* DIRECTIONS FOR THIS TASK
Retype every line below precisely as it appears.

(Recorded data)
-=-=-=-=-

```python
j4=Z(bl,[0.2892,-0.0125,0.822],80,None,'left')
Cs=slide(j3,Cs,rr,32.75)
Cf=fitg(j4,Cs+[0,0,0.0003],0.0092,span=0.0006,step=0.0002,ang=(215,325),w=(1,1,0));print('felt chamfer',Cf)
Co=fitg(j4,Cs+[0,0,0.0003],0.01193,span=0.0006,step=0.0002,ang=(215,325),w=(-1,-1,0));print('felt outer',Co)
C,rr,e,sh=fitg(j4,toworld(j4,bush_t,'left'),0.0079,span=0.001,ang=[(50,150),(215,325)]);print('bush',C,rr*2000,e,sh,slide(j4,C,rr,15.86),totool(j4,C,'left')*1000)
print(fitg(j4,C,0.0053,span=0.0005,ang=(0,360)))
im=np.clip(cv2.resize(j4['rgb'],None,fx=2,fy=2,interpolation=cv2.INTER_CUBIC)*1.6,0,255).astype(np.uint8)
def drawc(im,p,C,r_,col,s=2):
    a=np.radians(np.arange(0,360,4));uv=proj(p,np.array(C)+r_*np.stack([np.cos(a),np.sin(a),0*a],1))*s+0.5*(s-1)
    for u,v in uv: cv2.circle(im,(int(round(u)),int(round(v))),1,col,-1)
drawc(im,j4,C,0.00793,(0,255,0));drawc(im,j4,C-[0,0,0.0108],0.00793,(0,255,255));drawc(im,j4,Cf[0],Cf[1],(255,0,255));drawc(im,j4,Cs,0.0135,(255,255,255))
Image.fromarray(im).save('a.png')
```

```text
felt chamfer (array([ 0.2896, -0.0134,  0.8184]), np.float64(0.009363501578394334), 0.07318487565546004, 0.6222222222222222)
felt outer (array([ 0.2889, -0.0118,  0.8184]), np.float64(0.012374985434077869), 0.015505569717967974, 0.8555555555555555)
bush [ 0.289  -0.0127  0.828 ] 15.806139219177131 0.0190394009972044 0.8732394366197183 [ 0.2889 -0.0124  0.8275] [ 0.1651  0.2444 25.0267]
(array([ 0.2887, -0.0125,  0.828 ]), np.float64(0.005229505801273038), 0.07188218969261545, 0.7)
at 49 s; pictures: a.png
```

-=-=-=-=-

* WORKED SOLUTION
```python
j4=Z(bl,[0.2892,-0.0125,0.822],80,None,'left')
Cs=slide(j3,Cs,rr,32.75)
Cf=fitg(j4,Cs+[0,0,0.0003],0.0092,span=0.0006,step=0.0002,ang=(215,325),w=(1,1,0));print('felt chamfer',Cf)
Co=fitg(j4,Cs+[0,0,0.0003],0.01193,span=0.0006,step=0.0002,ang=(215,325),w=(-1,-1,0));print('felt outer',Co)
C,rr,e,sh=fitg(j4,toworld(j4,bush_t,'left'),0.0079,span=0.001,ang=[(50,150),(215,325)]);print('bush',C,rr*2000,e,sh,slide(j4,C,rr,15.86),totool(j4,C,'left')*1000)
print(fitg(j4,C,0.0053,span=0.0005,ang=(0,360)))
im=np.clip(cv2.resize(j4['rgb'],None,fx=2,fy=2,interpolation=cv2.INTER_CUBIC)*1.6,0,255).astype(np.uint8)
def drawc(im,p,C,r_,col,s=2):
    a=np.radians(np.arange(0,360,4));uv=proj(p,np.array(C)+r_*np.stack([np.cos(a),np.sin(a),0*a],1))*s+0.5*(s-1)
    for u,v in uv: cv2.circle(im,(int(round(u)),int(round(v))),1,col,-1)
drawc(im,j4,C,0.00793,(0,255,0));drawc(im,j4,C-[0,0,0.0108],0.00793,(0,255,255));drawc(im,j4,Cf[0],Cf[1],(255,0,255));drawc(im,j4,Cs,0.0135,(255,255,255))
Image.fromarray(im).save('a.png')
```

```text
felt chamfer (array([ 0.2896, -0.0134,  0.8184]), np.float64(0.009363501578394334), 0.07318487565546004, 0.6222222222222222)
felt outer (array([ 0.2889, -0.0118,  0.8184]), np.float64(0.012374985434077869), 0.015505569717967974, 0.8555555555555555)
bush [ 0.289  -0.0127  0.828 ] 15.806139219177131 0.0190394009972044 0.8732394366197183 [ 0.2889 -0.0124  0.8275] [ 0.1651  0.2444 25.0267]
(array([ 0.2887, -0.0125,  0.828 ]), np.float64(0.005229505801273038), 0.07188218969261545, 0.7)
at 49 s; pictures: a.png
```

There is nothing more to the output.